Tuesday, November 10, 2015

Zeroes: fun paranormal YA from Westerfeld, Lanagan, and Biancotti

Zeroes is a new young adult book by Scott Westerfeld, Margo Lanagan, and Deborah Biancotti, which is very reminiscent of a fun but short-lived TV series I liked a lot—anyone see Misfits, the show about a group of teens unexpectedly given superpowers by a freak storm? If not, don’t worry, it’s still available free on Hulu.com—and, on a further tangent, it stars Iwan Rheon, now of Game of Thrones fame, playing a VERY different and interesting character.

Back to the book—Zeroes has six main characters with (you guessed it) superpowers. They don’t know why they have these powers: their best guess so far is that it has something to do with them all being born in the same year. Their powers are handy, but most have an unavoidable flip side. Each has a special nickname as part of the group.

Scam (Ethan): Some people hear voices that don’t belong to them in their heads.
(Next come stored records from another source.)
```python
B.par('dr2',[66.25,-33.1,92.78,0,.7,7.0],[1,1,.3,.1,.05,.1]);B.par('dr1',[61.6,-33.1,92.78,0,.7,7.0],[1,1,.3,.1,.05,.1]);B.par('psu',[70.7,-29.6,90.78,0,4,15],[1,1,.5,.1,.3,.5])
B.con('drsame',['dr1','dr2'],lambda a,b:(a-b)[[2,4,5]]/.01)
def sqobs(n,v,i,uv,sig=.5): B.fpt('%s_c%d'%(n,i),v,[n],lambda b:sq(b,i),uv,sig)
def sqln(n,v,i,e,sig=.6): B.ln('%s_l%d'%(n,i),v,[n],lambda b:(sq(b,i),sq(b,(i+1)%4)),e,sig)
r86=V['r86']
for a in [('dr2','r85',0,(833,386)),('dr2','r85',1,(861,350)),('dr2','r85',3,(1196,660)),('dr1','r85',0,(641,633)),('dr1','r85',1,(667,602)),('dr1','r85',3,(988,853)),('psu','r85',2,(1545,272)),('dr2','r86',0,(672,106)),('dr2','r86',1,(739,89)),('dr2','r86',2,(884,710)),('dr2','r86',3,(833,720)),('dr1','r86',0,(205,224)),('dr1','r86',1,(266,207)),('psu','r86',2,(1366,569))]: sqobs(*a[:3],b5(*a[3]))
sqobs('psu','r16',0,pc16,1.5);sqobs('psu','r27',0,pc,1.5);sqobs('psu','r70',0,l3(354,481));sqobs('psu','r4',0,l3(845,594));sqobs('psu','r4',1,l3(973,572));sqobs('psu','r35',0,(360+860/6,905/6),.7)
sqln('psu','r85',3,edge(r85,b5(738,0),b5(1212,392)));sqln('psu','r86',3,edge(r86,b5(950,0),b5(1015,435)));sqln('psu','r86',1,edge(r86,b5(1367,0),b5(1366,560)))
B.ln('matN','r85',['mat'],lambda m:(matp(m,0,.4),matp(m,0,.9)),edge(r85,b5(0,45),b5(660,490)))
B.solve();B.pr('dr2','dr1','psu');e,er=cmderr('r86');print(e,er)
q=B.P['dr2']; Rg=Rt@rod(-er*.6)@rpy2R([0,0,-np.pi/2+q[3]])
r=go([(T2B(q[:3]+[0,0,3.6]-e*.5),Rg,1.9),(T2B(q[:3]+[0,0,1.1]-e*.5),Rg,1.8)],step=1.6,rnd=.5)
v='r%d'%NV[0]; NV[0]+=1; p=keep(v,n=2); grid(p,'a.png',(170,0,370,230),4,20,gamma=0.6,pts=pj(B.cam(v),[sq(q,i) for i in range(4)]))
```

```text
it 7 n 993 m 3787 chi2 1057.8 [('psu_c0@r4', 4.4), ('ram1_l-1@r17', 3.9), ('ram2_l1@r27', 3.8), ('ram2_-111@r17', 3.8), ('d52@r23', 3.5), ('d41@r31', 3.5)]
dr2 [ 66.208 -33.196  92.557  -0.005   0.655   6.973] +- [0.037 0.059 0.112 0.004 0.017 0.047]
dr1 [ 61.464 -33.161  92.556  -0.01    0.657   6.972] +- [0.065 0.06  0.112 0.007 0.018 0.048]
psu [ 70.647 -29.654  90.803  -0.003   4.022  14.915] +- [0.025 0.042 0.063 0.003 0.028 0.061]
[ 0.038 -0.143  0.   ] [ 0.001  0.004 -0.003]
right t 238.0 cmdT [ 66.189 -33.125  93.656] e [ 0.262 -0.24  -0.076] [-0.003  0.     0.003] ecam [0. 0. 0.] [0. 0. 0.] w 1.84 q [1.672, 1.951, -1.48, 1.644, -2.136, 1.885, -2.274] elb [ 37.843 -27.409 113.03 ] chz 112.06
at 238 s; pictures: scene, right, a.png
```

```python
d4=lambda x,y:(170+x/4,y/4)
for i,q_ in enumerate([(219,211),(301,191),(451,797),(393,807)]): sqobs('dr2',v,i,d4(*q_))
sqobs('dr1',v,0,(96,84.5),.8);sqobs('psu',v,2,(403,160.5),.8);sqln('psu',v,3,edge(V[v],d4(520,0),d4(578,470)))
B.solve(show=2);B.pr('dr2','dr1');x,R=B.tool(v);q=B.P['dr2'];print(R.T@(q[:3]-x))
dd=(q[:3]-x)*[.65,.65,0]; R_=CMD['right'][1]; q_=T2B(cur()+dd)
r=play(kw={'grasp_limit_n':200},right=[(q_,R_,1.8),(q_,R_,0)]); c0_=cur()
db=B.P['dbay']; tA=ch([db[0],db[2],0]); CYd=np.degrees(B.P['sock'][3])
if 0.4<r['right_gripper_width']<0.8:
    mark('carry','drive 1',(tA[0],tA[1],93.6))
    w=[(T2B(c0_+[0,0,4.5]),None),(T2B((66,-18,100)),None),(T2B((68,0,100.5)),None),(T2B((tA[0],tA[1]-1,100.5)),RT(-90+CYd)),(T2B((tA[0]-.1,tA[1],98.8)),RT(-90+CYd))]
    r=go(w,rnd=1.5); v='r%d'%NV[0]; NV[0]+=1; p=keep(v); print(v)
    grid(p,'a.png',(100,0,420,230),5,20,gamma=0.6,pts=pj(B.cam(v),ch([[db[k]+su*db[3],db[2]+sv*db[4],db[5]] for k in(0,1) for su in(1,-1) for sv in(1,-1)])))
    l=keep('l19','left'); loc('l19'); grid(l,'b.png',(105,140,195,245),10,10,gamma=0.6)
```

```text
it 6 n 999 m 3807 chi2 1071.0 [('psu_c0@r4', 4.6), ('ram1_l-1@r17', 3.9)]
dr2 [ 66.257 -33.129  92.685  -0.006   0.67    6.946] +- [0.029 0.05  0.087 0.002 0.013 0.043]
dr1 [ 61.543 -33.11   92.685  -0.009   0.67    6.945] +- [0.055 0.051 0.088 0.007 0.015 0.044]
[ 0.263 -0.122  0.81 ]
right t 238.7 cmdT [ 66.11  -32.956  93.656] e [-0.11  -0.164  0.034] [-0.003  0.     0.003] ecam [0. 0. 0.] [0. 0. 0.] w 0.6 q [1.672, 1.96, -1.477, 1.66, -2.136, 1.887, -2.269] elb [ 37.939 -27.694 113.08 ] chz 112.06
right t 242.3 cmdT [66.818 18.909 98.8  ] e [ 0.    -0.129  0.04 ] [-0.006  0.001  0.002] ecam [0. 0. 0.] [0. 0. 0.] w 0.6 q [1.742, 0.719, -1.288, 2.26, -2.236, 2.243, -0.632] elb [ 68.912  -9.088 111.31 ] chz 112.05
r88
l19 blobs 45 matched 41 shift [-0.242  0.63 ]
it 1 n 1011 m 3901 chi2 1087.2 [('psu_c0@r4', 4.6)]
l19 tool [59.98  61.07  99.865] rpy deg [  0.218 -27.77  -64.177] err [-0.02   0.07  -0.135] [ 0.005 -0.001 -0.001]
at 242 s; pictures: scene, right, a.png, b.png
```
Scam’s “voice” isn’t just in his head—it comes out of his mouth, saying whatever it takes to get whatever Scam currently wants. Problem: it’s not big on taking the long-view or considering consequences.

Bellwether (Nate): He can see the energy that ties a group or a crowd together, and lead them where he wants them to go, making them think it was all their own idea. But what’s his end game? And how can his friends ever trust him?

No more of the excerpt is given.